Okay, there – I’ve said it! Blazing Saddles. I didn’t want to, but because it seems to be everything that A Million Ways… aspires to, the comparison had to come up and I’m awfully sorry that for all its sincere intentions to be a Blazing Saddles for a modern generation (hell, Mel Brooks’ movie was released 40 years ago), this one comes nowhere near.

MacFarlane’s scattershot approach has to pay dividends at some point, in much the same way as his hero wildly firing at targets has to hit at least one eventually.  There is a beautifully conceived fight in a bar that demolishes any number of clichés in inspired choreographic mayhem. The sudden, violent, unsanitised and random deaths that give rise to the film’s title are probably a lot closer to reality in the West that was, and are very funny.  So, too, is the demented song and dance routine about moustaches (introduced by an uncredited Bill Maher channelling Ed Sullivan), and a lovely running gag about why no-one smiles in old tintypes and photographic portraits in the Wild, Wild West.

The latter is expanded and variations are spun on its form, with a satisfying eventual punchline much further down the line.  That makes it work but “My Girlfriend is a whore” doesn’t, purely because it lacks expansion and variation.

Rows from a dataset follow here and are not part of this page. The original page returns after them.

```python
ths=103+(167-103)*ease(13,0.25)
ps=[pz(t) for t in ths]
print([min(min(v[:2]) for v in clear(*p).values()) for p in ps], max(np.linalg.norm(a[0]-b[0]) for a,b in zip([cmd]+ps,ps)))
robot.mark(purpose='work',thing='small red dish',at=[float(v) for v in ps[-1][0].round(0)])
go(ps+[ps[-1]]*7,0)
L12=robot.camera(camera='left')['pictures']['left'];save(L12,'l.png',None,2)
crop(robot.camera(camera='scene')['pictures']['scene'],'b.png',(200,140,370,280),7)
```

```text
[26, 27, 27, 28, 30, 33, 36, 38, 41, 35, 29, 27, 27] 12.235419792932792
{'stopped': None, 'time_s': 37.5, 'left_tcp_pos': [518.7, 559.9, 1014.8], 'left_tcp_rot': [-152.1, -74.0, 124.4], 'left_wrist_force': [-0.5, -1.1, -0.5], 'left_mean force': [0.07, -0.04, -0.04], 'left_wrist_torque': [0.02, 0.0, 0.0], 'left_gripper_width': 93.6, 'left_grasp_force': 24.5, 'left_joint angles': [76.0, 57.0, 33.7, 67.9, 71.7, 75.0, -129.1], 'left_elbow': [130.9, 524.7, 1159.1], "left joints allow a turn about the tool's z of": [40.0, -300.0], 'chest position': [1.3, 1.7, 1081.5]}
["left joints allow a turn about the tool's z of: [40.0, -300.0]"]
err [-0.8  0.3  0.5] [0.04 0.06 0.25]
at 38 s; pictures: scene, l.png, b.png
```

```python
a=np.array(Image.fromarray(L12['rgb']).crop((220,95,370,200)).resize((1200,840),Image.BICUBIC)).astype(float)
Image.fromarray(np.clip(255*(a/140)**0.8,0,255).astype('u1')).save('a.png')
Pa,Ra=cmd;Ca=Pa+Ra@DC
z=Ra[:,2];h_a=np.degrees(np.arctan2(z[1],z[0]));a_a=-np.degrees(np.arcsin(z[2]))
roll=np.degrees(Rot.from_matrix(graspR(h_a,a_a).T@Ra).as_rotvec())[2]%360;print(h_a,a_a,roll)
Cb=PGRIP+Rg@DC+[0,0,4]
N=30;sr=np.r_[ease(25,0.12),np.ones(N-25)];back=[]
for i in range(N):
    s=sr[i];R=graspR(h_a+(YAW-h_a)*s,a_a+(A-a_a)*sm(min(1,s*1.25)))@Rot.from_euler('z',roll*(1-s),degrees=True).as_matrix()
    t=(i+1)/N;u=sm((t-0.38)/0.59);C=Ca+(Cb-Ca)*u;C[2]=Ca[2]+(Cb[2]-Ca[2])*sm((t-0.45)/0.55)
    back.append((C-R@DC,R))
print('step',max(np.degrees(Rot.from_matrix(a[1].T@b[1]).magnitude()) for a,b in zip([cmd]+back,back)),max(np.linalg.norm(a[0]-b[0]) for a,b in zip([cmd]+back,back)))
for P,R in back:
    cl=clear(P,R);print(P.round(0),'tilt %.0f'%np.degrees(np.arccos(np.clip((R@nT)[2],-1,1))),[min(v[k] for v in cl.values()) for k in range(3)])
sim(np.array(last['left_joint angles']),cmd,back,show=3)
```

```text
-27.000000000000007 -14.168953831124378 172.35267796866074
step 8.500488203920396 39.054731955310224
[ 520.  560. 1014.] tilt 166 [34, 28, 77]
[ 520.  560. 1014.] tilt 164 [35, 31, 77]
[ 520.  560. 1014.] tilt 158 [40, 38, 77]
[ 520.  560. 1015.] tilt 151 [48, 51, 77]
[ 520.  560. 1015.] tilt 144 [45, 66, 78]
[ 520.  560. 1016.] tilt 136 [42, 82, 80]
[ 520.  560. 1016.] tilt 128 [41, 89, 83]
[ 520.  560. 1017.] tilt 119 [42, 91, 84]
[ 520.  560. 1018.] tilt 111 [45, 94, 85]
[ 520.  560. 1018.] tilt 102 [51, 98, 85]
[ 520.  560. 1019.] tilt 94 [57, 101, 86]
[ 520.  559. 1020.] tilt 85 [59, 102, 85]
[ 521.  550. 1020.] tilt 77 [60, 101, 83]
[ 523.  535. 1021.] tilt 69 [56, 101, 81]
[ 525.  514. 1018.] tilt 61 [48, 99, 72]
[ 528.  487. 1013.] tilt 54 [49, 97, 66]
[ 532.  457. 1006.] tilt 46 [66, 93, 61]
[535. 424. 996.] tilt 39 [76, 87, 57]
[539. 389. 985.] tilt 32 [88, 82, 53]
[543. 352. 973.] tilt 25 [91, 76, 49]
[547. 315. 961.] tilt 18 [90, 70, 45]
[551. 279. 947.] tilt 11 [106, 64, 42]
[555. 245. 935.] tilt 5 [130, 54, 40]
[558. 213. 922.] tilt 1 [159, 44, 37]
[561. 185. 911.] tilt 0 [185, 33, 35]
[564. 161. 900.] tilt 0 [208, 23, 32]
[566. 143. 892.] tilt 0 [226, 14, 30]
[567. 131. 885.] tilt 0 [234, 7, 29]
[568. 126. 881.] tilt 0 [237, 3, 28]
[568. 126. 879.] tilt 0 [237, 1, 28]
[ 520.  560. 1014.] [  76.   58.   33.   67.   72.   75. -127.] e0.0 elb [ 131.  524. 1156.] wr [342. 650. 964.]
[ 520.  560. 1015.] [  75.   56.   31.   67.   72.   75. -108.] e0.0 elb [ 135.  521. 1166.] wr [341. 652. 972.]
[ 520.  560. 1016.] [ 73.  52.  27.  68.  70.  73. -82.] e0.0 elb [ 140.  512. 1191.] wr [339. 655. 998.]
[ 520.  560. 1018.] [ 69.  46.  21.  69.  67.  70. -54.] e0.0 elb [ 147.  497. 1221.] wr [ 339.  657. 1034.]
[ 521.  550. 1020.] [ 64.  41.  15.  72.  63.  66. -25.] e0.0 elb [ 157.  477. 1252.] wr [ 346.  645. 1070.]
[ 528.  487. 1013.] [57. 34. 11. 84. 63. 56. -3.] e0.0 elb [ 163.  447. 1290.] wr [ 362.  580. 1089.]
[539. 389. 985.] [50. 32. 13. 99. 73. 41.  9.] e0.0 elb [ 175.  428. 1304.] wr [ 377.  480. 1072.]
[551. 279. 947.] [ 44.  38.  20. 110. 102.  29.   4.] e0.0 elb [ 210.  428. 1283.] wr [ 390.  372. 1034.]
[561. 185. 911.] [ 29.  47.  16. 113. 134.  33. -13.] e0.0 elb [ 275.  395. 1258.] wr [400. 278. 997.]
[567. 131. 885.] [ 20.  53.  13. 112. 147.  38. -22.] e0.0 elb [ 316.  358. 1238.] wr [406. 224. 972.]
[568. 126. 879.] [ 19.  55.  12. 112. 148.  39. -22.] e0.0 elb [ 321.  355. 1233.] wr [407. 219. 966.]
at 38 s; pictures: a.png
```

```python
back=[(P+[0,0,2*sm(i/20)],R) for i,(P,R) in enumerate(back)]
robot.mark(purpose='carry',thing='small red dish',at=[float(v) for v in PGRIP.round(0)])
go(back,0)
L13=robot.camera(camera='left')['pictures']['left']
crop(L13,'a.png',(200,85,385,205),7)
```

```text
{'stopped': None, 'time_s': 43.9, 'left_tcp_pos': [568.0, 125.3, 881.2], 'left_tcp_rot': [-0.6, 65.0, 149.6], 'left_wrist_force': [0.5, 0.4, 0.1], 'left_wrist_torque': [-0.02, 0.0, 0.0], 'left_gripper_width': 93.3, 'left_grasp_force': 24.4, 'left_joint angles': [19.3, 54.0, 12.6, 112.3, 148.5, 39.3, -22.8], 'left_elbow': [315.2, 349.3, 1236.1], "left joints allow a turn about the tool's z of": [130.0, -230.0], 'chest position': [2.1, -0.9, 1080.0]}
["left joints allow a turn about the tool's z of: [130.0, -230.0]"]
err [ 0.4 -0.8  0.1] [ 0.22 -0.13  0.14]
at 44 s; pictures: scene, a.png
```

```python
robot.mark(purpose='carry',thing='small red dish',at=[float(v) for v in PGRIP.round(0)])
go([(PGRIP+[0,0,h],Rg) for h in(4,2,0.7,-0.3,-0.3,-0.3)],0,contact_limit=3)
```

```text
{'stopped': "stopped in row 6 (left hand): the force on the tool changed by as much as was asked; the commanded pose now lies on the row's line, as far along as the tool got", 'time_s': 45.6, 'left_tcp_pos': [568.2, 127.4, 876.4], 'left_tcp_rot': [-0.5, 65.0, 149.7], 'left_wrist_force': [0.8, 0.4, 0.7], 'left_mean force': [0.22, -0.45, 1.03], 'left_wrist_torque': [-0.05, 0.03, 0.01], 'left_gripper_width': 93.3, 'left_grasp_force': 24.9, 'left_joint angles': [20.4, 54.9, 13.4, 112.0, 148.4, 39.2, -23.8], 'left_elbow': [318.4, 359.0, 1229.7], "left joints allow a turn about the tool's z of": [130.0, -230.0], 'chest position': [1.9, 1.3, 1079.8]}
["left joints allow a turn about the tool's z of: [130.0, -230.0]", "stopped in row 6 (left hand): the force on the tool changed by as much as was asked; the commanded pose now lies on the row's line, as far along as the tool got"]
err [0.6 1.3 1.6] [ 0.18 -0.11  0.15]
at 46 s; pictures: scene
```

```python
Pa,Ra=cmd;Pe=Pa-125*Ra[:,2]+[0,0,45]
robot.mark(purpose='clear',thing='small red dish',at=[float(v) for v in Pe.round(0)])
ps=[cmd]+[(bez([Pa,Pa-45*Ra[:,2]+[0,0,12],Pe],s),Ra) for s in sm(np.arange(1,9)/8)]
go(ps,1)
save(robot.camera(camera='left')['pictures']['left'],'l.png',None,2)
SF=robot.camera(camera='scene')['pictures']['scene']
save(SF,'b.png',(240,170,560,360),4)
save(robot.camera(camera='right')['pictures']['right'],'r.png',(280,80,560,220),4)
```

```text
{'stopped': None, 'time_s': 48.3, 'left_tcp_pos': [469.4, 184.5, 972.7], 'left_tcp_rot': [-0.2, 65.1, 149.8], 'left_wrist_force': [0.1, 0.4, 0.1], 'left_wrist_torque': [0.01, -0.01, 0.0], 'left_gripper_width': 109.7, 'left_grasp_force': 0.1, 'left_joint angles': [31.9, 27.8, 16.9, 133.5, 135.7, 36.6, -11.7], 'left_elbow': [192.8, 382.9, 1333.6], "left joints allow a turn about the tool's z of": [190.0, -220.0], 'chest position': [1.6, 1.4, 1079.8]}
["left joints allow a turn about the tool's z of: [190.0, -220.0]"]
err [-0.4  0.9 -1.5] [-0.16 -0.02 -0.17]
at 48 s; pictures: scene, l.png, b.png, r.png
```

The one-liners, such as Albert’s assertion that there are only three songs in the West, and all were written by Stephen Foster, work, for the most part, because they aren’t hammered to death.  Throwaway material often achieves greater results because there are no expectations.  A lot of one-liners are chaff that fall by the wayside.  They are there in quantity and just as many don’t yield anything at all.

Charlize Theron delivers a more relaxed and easy-going performance, pleasingly indicating untapped comedy potential there.  Liam Neeson sensibly plays it straight as the villain of the piece, and Neil Patrick Harris … well, Neil Patrick Harris cannot do any wrong in my eyes these days, so effortless and finely honed are his comic sensibilities (we shall pretend that his appearances in the Smurf movies never happened, or he needed the money for an ageing relative’s carbuncle operation).  He even manages to extract a shred of dignity out of a really crude, old, sophomoric diarrhoea gag purely by his physical comedy.

Yes, that word “sophomoric”.  It brings us back to my introductory beef – that contemporary American humour is just so damn puerile.  I just wish they’d all grow up and return to the comic heights they have reached in the past.  A Million Ways To Die In The West made me laugh some, but I would rather watch Blazing Saddles again. And again.